Entry.  A friend challenged me to enter the HR at just the right time but I looked the event up and thought he was mad.  I discussed it with my personal trainer who encouraged me to give it some serious thought so a week later, after a couple of drinks and a long series of text messages we both signed up on the same evening in November 2017.  That meant the event was almost nine months away.  The series of challenges quickly became obvious:

  • I had ridden 200km in a day but never ridden long rides two days in a row, let alone seven days in a row
  • The most elevation I’d notched up was 2000m on the Amy Gillett Gran Fondo – a particularly beautiful annual event but I needed to do double that on the bigger HR stages.
  • I’d never ridden a climb longer than about 5km
  • I did not have a suitable bike
  • I was 96kg – bad for a climbing cyclist – and about 10kg overweight in any one’s language
  • I was averaging  less than two rides a week and Strava rated my fitness as pretty average.

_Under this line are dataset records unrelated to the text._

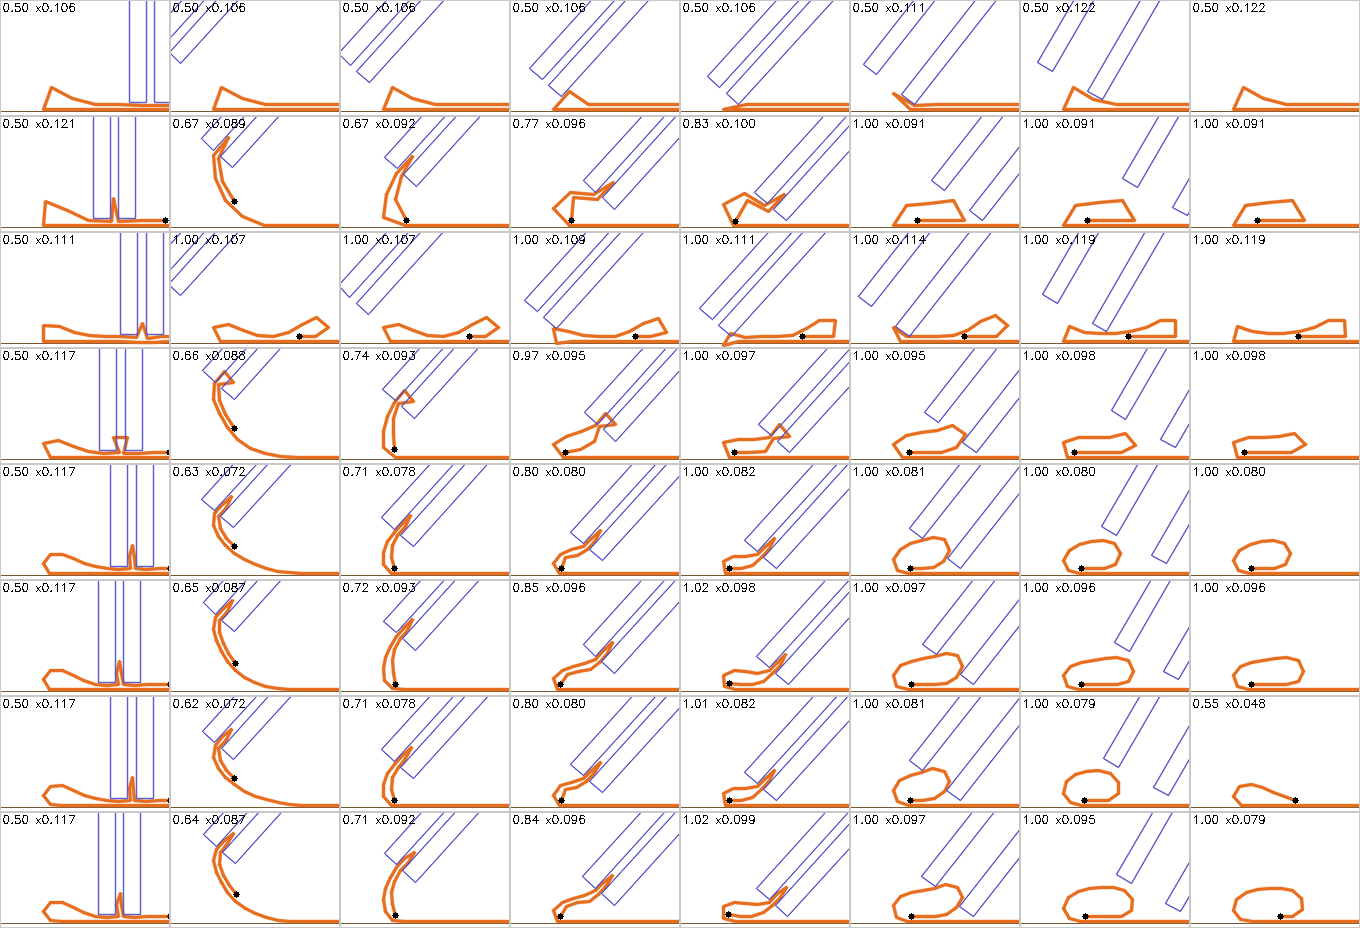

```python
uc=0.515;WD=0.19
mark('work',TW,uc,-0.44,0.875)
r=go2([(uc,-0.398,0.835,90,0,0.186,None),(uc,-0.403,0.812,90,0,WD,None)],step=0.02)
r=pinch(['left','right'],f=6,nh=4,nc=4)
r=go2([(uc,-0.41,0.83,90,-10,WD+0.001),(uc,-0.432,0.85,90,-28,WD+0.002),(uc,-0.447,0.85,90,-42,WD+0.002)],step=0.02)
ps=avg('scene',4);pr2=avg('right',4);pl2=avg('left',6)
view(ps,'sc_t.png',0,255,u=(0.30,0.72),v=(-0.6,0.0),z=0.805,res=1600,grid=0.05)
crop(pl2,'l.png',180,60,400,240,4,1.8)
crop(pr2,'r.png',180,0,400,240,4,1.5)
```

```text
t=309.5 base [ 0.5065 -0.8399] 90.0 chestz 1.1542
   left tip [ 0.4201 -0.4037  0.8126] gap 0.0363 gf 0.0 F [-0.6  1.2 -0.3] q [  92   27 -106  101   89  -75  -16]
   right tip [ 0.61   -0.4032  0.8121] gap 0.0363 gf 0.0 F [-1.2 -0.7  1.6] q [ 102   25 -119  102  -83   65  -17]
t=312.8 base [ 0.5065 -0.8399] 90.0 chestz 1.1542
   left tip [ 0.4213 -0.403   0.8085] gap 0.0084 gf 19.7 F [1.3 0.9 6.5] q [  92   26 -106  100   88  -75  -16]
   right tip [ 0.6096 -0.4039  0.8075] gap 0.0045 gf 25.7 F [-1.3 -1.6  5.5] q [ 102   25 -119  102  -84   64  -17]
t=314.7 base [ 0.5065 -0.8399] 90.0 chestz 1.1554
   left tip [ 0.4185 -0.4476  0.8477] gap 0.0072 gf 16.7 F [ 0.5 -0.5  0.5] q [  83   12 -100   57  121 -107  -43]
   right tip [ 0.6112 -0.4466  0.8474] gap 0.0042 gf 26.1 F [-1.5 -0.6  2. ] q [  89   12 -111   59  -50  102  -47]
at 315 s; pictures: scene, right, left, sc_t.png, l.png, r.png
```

Training. Beginning immediately I worked with my PT Ant Wilson to develop a plan and to put together some monitoring so that I could use the available nine months to build my ability.  I started trying to log 200km a week and 1000km a month.  The easiest way to manage that was using Strava and I really came to rely heavily on Strava on the phone and on my laptop. At first these goals were quite a stretch in themselves but I realised that flat training was of limited value and I needed hills.  Each month Strava has a climbing challenge so during 2018 I signed up to each month’s challenge and tried to pit in the 7500 or 8000m needed.

I cannot see myself having done all the training without Strava because it served several purposes.  It was a logbook allowing me to tally distance and elevation.  It was also a source of feedback and encouragement as my friends pushed me along with kudos.  Beyond that, the premium features like “Fitness and freshness” were monitored frequently.  Strava premium – worth every cent.

Early on I also subscribed to Todays Plan which is another data crunching cycling-focused analysis service.  It is more detailed than Strava with the capacity to dive a little deeper.  The main reason I subscribed was that the software can develop training plans automatically based on the user’s goals.  I did like that but eventually found that I couldn’t match my real world training to the plans the software developed.  This was mainly about simple logistics of work, kids and so on. Once I stopped using the plans I tended to use Strava exclusively.

In the Southern hemisphere it was Spring then Summer as I started to train and there was enough time to get out, ride and get fitter.  I lost weight and went longer before dying of fatigue.  Winter worried me and I needed a plan to allow training as the days got shorter, colder and wetter.  I bought a Tacx Flux indoor trainer and started Zwifting.  This worked for me.  I could train hard at 5:30 in the morning, put in an hour before breakfast.  No traffic lights, no wet weather clothes and some progress.  I used Zwift in a variety of ways: free rides, programmed workouts, workouts downloaded from Today’s Plan and finally races.

Before it got too cold and wet I got onto as many of the local mountains as I could.  The Climbing Cyclist was a terrific resource here.  Matt de Neef has written up a bunch of local rides so if you are in Victoria, AU, don’t miss it.  I started easy enough with Mt Dona Buang, has a great weekend out of Bright with Falls Creek and Mt Buffalo and rode the in-part horrifically steep Mt Baw Baw.  The snow season arrived before I could ride Lake Mountain or Mt Buller.  I spent a lot of time riding the 1:20, the Crucifix and other rides in the Dandenongs. Thanks Matt.

Very sadly, in March, my personal trainer of several years Ant Wilson died suddenly.

That threw my prep into a spin because our weekly sessions were my opportunity to assess progress and recharge on motivation.